Understanding the two types of immunity

On Behalf of | Nov 19, 2022 | Criminal Defense

Often, people who are facing charges – particularly when they involve criminal activity that involves multiple people – have information that can be valuable to law enforcement and prosecutors. That information can be a bargaining chip to get their own charges dismissed or prevent them from facing further charges. That can involve seeking some type of immunity. 

You don’t necessarily have to be part of a large criminal enterprise to seek immunity. If you have evidence or are willing to testify against even one person who’s committed a more serious offense than you and whom authorities have had a difficult time catching or building a case against, you may be able to seek immunity for your cooperation. Let’s look at the two types of immunity.

Transactional immunity

Also known as “blanket” immunity, this is the best (and most difficult) type to get. If you’re granted this, prosecutors are agreeing not to prosecute you for your role in any illegal activities associated with the case they’re investigating.

For example, maybe you have sold illegal drugs in relatively small amounts to individual buyers. However, you obtained the drugs from someone who imports significant amounts from outside the country and sells them to low-level dealers. They’re anxious to catch and convict this person. Therefore, in exchange for your cooperation and testimony, they agree not to prosecute you for your activity.

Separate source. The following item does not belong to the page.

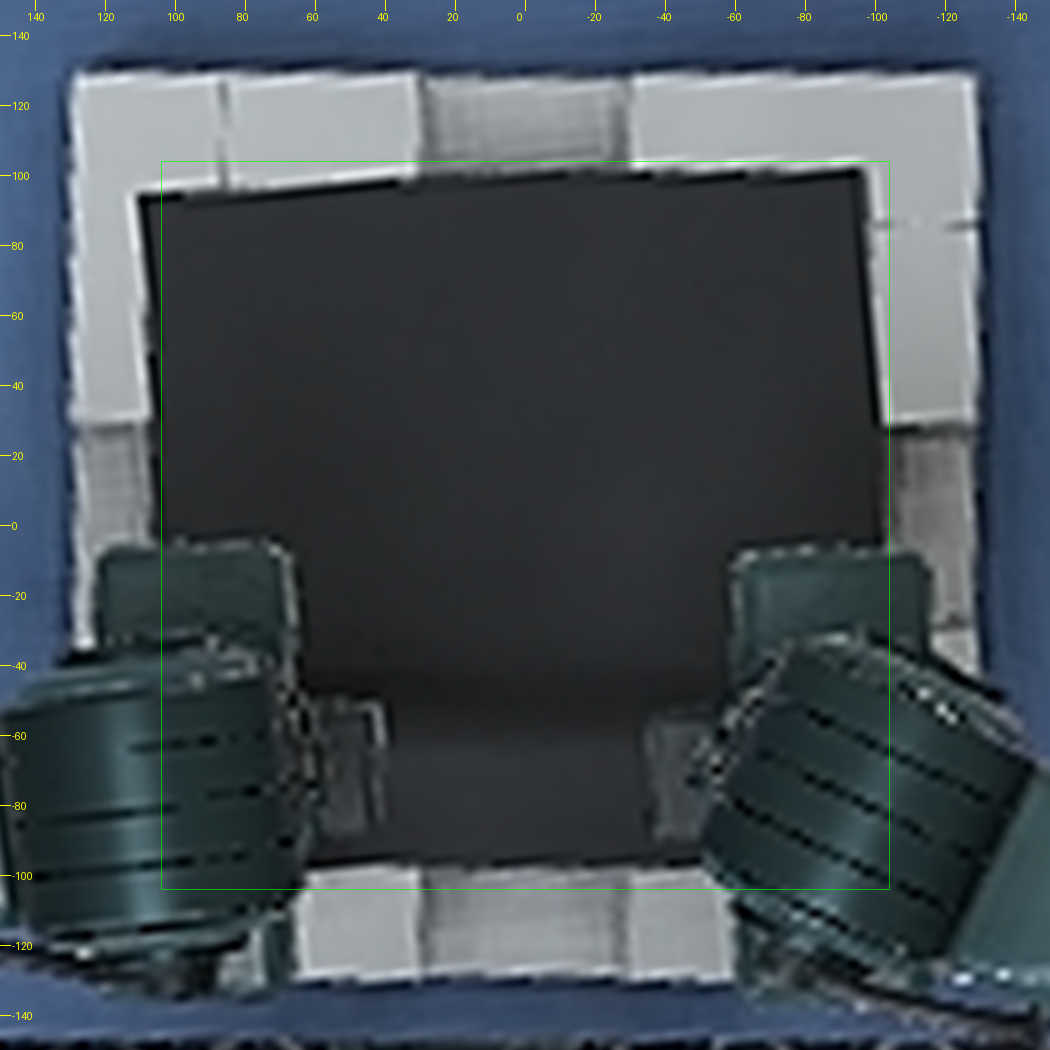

That immunity is not a “get out of jail free” card for the rest of your life. If you’re arrested for an unrelated crime, that immunity won’t help.

Use immunity

This type of immunity (sometimes called “derivative use” immunity) is the most commonly granted type – largely because it’s more limited. It basically prevents people from being able to “plead the Fifth” because their testimony could incriminate them by taking that possibility off the table. It allows someone to testify and/or provide evidence of someone else’s criminal activity freely without risking the information they provide being used (through derivative use) against them. 

In the example above, if you testify that your supplier sold illegal drugs to you to sell to individuals, that testimony couldn’t be used against you. That doesn’t mean, however, that if they obtain information about your alleged illegal activity from other sources, they can’t use that to arrest and charge you.

You should never try to negotiate for immunity on your own. It requires experienced legal guidance.